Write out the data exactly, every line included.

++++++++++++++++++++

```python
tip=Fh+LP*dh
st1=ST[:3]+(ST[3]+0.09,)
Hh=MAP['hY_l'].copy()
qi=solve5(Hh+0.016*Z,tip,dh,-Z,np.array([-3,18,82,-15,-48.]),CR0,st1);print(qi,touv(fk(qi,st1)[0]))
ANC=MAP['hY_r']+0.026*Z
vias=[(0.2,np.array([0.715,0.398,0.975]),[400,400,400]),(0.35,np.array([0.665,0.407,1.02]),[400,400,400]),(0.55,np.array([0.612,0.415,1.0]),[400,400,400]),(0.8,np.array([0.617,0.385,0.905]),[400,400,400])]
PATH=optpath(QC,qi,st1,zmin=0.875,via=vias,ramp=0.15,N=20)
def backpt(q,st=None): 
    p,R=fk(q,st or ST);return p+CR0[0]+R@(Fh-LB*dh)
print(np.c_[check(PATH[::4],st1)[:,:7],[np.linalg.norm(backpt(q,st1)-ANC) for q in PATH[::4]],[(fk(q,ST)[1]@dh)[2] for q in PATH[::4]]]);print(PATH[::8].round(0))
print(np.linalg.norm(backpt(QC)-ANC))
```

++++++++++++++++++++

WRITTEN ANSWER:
```python
tip=Fh+LP*dh
st1=ST[:3]+(ST[3]+0.09,)
Hh=MAP['hY_l'].copy()
qi=solve5(Hh+0.016*Z,tip,dh,-Z,np.array([-3,18,82,-15,-48.]),CR0,st1);print(qi,touv(fk(qi,st1)[0]))
ANC=MAP['hY_r']+0.026*Z
vias=[(0.2,np.array([0.715,0.398,0.975]),[400,400,400]),(0.35,np.array([0.665,0.407,1.02]),[400,400,400]),(0.55,np.array([0.612,0.415,1.0]),[400,400,400]),(0.8,np.array([0.617,0.385,0.905]),[400,400,400])]
PATH=optpath(QC,qi,st1,zmin=0.875,via=vias,ramp=0.15,N=20)
def backpt(q,st=None): 
    p,R=fk(q,st or ST);return p+CR0[0]+R@(Fh-LB*dh)
print(np.c_[check(PATH[::4],st1)[:,:7],[np.linalg.norm(backpt(q,st1)-ANC) for q in PATH[::4]],[(fk(q,ST)[1]@dh)[2] for q in PATH[::4]]]);print(PATH[::8].round(0))
print(np.linalg.norm(backpt(QC)-ANC))
```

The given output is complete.